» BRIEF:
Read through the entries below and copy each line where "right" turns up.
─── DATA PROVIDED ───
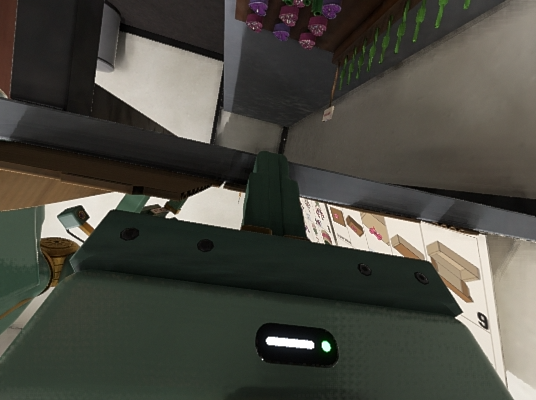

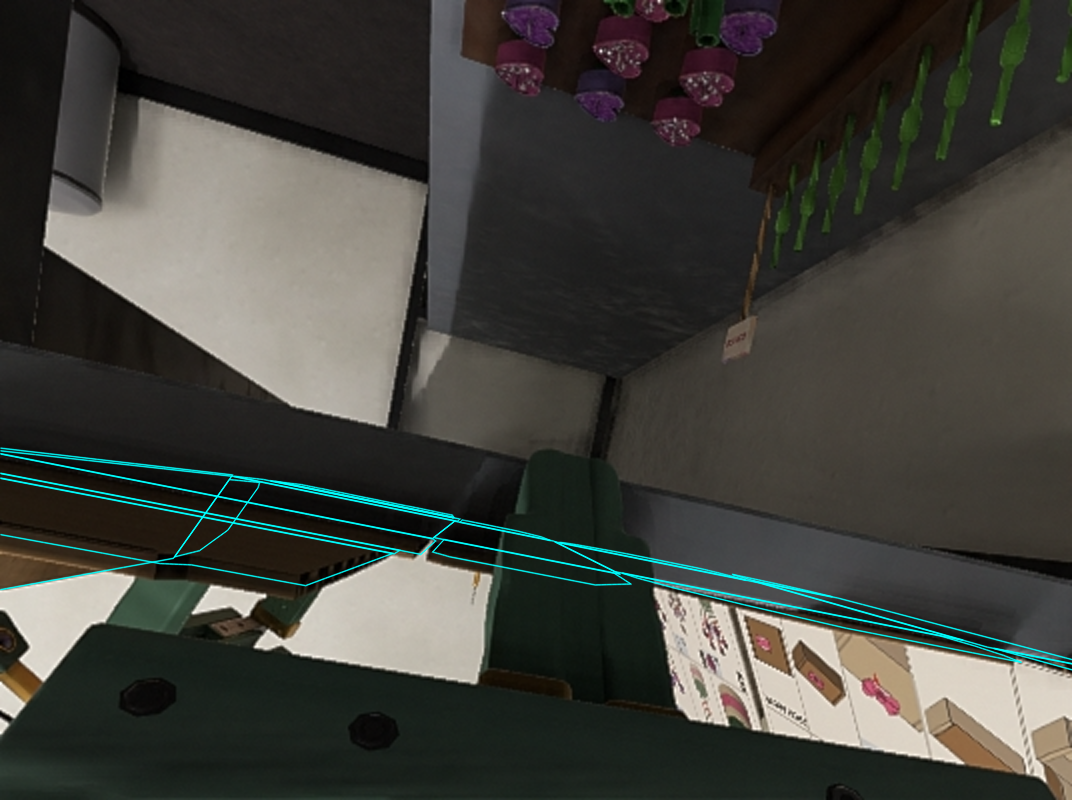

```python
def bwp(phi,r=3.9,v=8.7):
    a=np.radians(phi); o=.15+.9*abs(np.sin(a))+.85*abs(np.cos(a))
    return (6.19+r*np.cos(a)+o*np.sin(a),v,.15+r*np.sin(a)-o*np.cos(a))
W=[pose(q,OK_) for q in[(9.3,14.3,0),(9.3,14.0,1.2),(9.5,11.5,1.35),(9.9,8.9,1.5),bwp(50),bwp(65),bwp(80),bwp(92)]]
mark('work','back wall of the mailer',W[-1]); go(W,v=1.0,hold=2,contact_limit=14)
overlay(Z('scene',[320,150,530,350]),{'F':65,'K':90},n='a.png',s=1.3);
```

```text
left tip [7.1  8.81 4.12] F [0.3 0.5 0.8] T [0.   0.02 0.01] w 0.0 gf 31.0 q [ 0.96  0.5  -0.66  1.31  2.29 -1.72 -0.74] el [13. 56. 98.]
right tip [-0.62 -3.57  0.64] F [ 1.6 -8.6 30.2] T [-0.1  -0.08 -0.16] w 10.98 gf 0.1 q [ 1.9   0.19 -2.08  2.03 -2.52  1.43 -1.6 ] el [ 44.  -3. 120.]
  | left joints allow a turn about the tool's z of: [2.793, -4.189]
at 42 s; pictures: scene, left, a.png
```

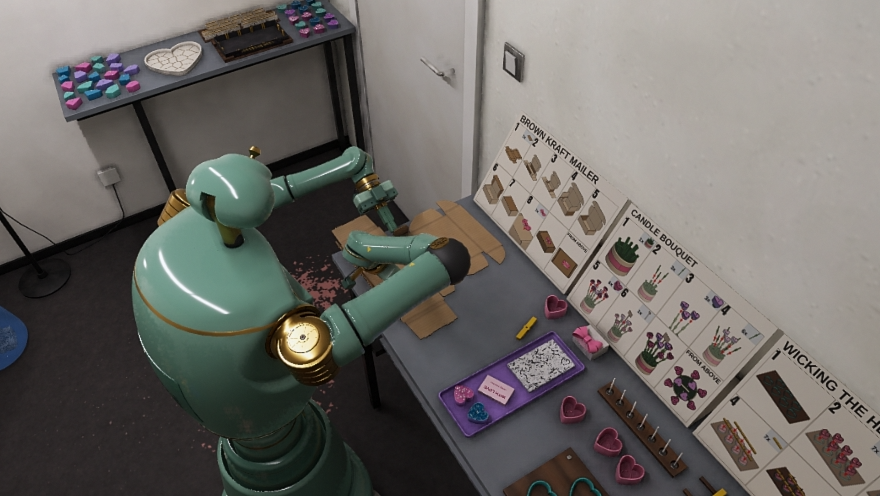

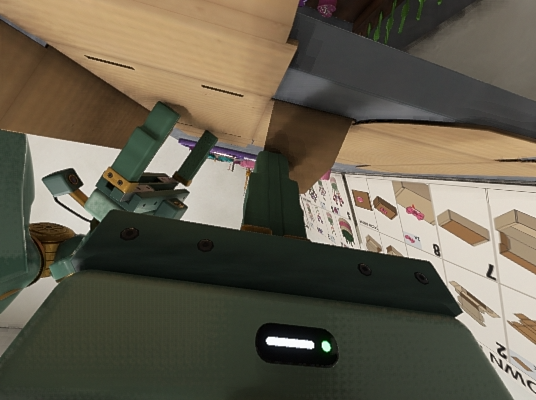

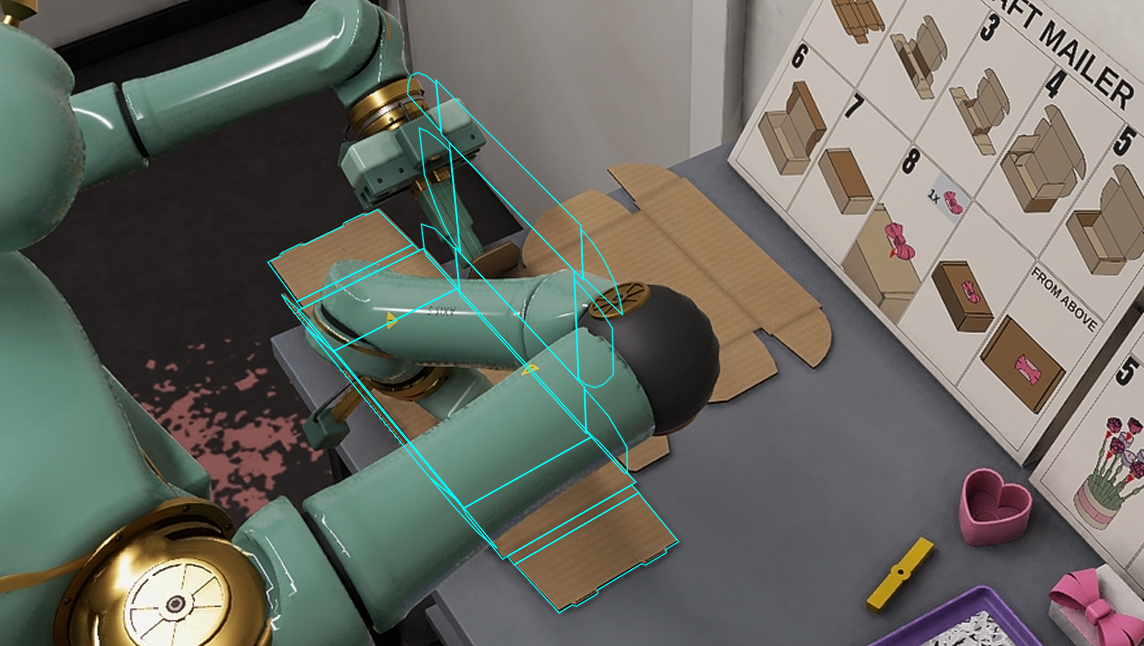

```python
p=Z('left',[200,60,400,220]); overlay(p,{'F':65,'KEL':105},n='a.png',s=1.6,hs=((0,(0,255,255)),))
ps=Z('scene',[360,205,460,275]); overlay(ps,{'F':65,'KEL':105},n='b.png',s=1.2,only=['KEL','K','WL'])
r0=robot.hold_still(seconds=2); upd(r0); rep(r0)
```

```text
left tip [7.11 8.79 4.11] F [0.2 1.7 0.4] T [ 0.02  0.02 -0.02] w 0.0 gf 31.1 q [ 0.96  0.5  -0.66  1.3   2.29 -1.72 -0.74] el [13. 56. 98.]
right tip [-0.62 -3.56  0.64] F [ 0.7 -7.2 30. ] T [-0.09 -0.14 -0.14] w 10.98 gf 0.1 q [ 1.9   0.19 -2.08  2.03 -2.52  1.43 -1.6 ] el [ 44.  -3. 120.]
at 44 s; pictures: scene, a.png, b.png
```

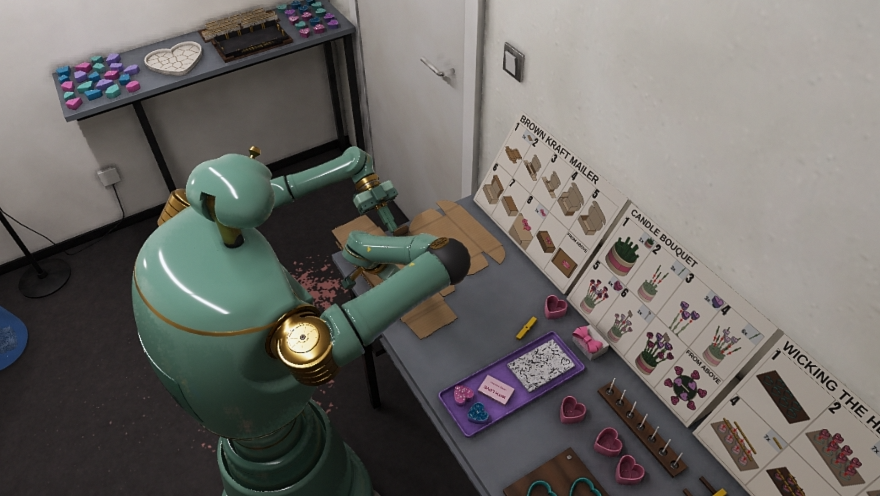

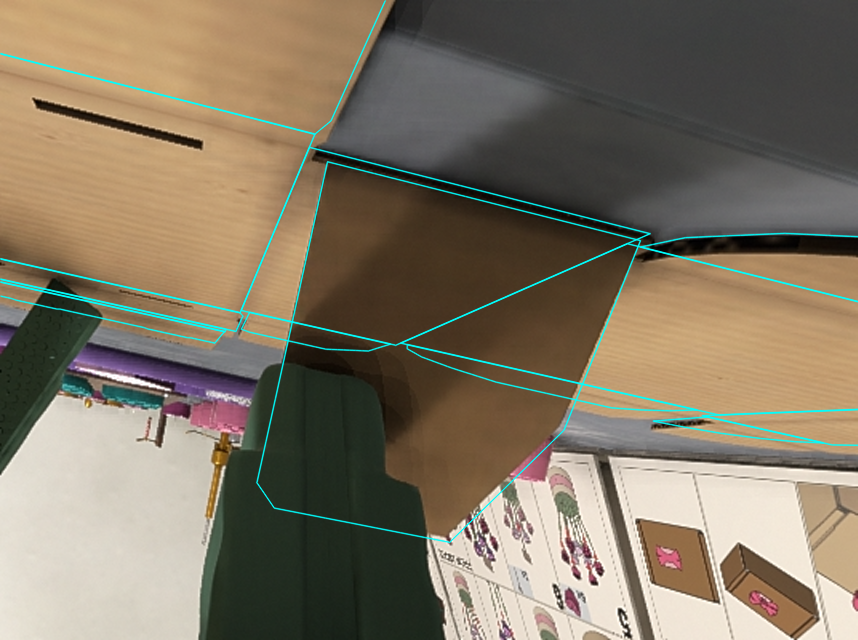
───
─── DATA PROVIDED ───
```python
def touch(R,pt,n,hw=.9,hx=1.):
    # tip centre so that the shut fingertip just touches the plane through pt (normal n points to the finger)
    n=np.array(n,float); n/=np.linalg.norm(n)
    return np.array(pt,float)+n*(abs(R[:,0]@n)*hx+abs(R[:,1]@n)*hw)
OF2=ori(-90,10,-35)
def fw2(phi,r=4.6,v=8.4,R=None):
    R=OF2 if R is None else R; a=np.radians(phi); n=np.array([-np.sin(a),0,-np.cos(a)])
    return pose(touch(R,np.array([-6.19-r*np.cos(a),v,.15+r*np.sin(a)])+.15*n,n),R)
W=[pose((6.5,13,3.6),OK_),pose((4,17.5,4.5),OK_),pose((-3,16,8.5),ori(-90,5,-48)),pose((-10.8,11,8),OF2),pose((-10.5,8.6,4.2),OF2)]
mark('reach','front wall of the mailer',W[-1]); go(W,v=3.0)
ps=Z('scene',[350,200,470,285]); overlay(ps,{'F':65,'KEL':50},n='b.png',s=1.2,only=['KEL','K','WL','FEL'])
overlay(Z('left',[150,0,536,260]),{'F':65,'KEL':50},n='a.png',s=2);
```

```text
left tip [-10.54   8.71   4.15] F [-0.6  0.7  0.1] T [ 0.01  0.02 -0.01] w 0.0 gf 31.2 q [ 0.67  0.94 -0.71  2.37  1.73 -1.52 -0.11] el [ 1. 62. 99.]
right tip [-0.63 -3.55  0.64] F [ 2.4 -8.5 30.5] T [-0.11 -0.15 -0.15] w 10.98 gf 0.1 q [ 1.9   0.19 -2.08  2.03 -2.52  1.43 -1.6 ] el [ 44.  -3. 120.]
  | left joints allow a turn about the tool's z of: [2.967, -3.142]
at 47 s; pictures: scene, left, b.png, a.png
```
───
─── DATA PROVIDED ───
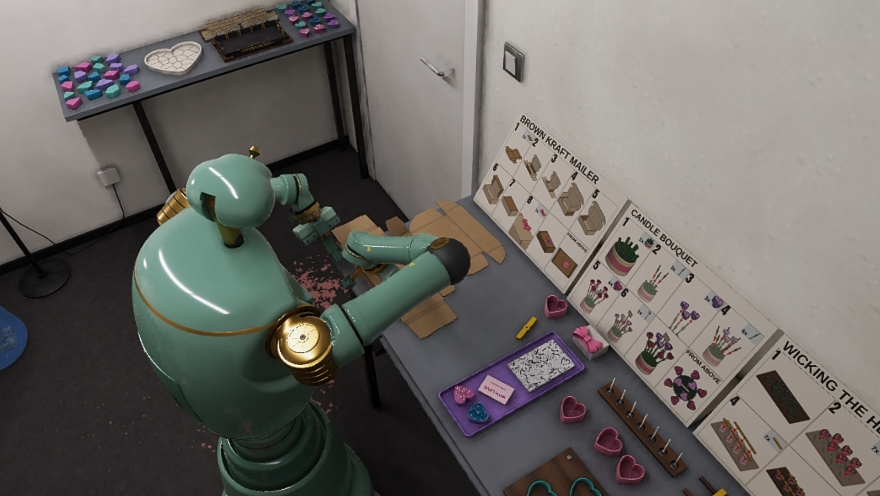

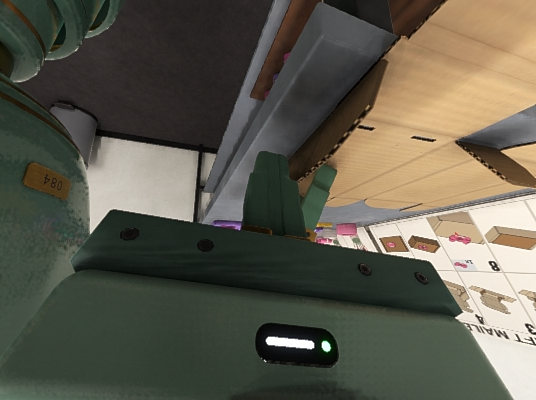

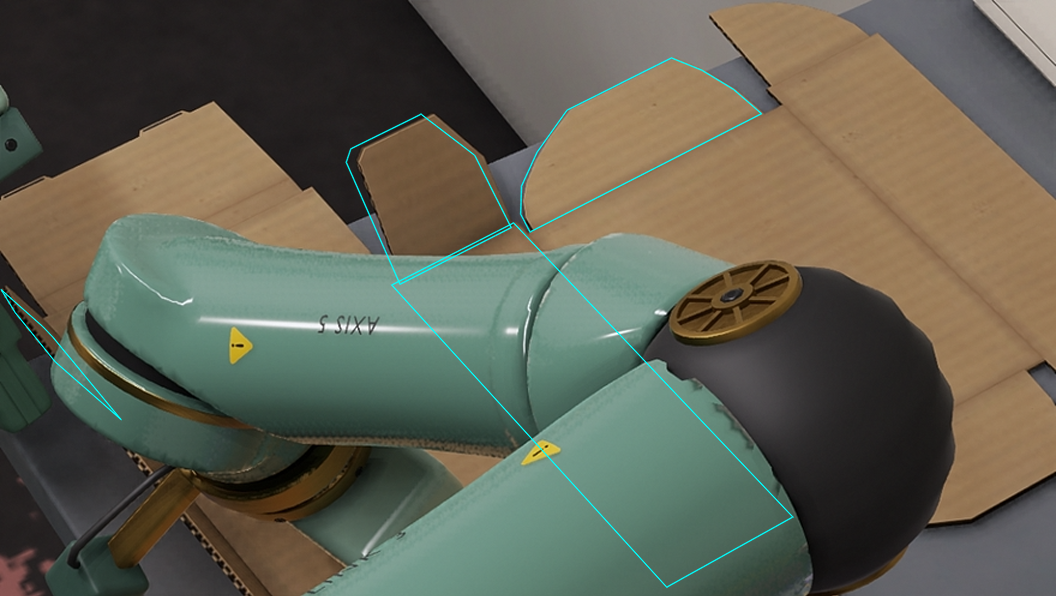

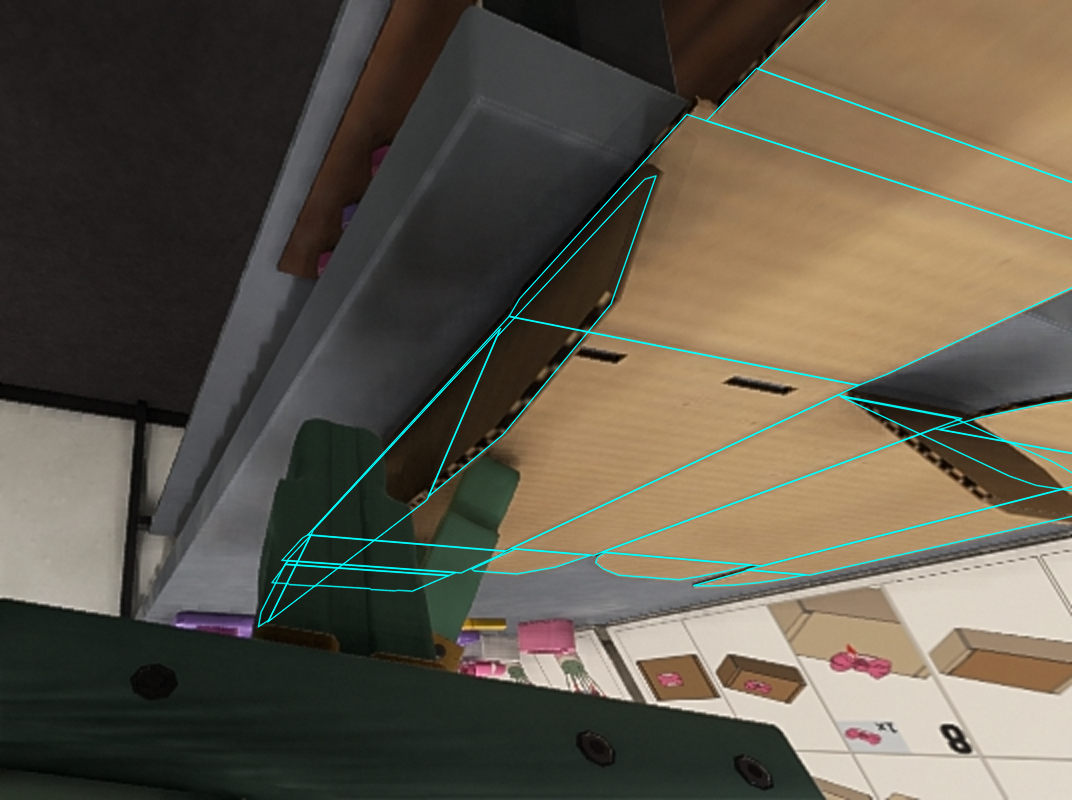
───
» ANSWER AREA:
right tip [-0.62 -3.57  0.64] F [ 1.6 -8.6 30.2] T [-0.1  -0.08 -0.16] w 10.98 gf 0.1 q [ 1.9   0.19 -2.08  2.03 -2.52  1.43 -1.6 ] el [ 44.  -3. 120.]
right tip [-0.62 -3.56  0.64] F [ 0.7 -7.2 30. ] T [-0.09 -0.14 -0.14] w 10.98 gf 0.1 q [ 1.9   0.19 -2.08  2.03 -2.52  1.43 -1.6 ] el [ 44.  -3. 120.]
right tip [-0.63 -3.55  0.64] F [ 2.4 -8.5 30.5] T [-0.11 -0.15 -0.15] w 10.98 gf 0.1 q [ 1.9   0.19 -2.08  2.03 -2.52  1.43 -1.6 ] el [ 44.  -3. 120.]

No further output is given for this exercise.